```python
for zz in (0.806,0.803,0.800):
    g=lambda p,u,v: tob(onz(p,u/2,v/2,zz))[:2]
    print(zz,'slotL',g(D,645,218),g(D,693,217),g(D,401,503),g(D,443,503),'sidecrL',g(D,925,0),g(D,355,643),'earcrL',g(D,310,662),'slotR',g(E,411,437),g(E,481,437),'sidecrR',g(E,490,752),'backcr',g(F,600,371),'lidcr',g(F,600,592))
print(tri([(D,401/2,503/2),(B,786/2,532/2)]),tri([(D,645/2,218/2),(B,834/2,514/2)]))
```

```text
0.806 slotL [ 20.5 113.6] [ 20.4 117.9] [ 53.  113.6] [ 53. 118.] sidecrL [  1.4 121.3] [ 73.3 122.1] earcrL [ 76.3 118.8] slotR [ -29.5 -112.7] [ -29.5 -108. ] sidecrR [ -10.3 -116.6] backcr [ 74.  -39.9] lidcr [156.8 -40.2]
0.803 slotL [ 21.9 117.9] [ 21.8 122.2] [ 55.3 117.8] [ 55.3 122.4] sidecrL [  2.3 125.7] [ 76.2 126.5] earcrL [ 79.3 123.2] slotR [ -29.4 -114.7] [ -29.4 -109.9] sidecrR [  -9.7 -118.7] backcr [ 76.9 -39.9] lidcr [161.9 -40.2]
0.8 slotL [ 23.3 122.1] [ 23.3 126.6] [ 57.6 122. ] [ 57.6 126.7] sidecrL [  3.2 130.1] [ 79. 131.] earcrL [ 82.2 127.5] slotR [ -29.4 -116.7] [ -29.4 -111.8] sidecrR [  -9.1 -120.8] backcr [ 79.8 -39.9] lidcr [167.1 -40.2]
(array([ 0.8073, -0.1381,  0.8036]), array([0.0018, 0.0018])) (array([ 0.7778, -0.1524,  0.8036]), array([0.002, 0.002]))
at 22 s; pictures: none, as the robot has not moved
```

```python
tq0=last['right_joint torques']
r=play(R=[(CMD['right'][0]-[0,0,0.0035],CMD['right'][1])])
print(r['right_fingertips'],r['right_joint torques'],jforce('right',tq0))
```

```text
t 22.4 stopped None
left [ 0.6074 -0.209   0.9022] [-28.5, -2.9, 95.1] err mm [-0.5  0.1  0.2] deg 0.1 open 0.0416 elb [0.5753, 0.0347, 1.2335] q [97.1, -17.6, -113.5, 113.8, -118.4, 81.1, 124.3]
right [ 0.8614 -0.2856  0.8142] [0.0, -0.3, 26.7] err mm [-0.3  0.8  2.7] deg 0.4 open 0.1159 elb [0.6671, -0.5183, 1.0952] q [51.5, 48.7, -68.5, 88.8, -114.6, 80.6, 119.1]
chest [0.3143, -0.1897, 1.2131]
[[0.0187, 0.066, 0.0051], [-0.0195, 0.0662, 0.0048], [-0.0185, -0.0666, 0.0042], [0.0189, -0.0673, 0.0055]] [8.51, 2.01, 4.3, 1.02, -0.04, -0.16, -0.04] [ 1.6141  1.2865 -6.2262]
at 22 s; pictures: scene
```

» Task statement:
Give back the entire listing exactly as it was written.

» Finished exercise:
```python
for zz in (0.806,0.803,0.800):
    g=lambda p,u,v: tob(onz(p,u/2,v/2,zz))[:2]
    print(zz,'slotL',g(D,645,218),g(D,693,217),g(D,401,503),g(D,443,503),'sidecrL',g(D,925,0),g(D,355,643),'earcrL',g(D,310,662),'slotR',g(E,411,437),g(E,481,437),'sidecrR',g(E,490,752),'backcr',g(F,600,371),'lidcr',g(F,600,592))
print(tri([(D,401/2,503/2),(B,786/2,532/2)]),tri([(D,645/2,218/2),(B,834/2,514/2)]))
```

```text
0.806 slotL [ 20.5 113.6] [ 20.4 117.9] [ 53.  113.6] [ 53. 118.] sidecrL [  1.4 121.3] [ 73.3 122.1] earcrL [ 76.3 118.8] slotR [ -29.5 -112.7] [ -29.5 -108. ] sidecrR [ -10.3 -116.6] backcr [ 74.  -39.9] lidcr [156.8 -40.2]
0.803 slotL [ 21.9 117.9] [ 21.8 122.2] [ 55.3 117.8] [ 55.3 122.4] sidecrL [  2.3 125.7] [ 76.2 126.5] earcrL [ 79.3 123.2] slotR [ -29.4 -114.7] [ -29.4 -109.9] sidecrR [  -9.7 -118.7] backcr [ 76.9 -39.9] lidcr [161.9 -40.2]
0.8 slotL [ 23.3 122.1] [ 23.3 126.6] [ 57.6 122. ] [ 57.6 126.7] sidecrL [  3.2 130.1] [ 79. 131.] earcrL [ 82.2 127.5] slotR [ -29.4 -116.7] [ -29.4 -111.8] sidecrR [  -9.1 -120.8] backcr [ 79.8 -39.9] lidcr [167.1 -40.2]
(array([ 0.8073, -0.1381,  0.8036]), array([0.0018, 0.0018])) (array([ 0.7778, -0.1524,  0.8036]), array([0.002, 0.002]))
at 22 s; pictures: none, as the robot has not moved
```

```python
tq0=last['right_joint torques']
r=play(R=[(CMD['right'][0]-[0,0,0.0035],CMD['right'][1])])
print(r['right_fingertips'],r['right_joint torques'],jforce('right',tq0))
```

```text
t 22.4 stopped None
left [ 0.6074 -0.209   0.9022] [-28.5, -2.9, 95.1] err mm [-0.5  0.1  0.2] deg 0.1 open 0.0416 elb [0.5753, 0.0347, 1.2335] q [97.1, -17.6, -113.5, 113.8, -118.4, 81.1, 124.3]
right [ 0.8614 -0.2856  0.8142] [0.0, -0.3, 26.7] err mm [-0.3  0.8  2.7] deg 0.4 open 0.1159 elb [0.6671, -0.5183, 1.0952] q [51.5, 48.7, -68.5, 88.8, -114.6, 80.6, 119.1]
chest [0.3143, -0.1897, 1.2131]
[[0.0187, 0.066, 0.0051], [-0.0195, 0.0662, 0.0048], [-0.0185, -0.0666, 0.0042], [0.0189, -0.0673, 0.0055]] [8.51, 2.01, 4.3, 1.02, -0.04, -0.16, -0.04] [ 1.6141  1.2865 -6.2262]
at 22 s; pictures: scene
```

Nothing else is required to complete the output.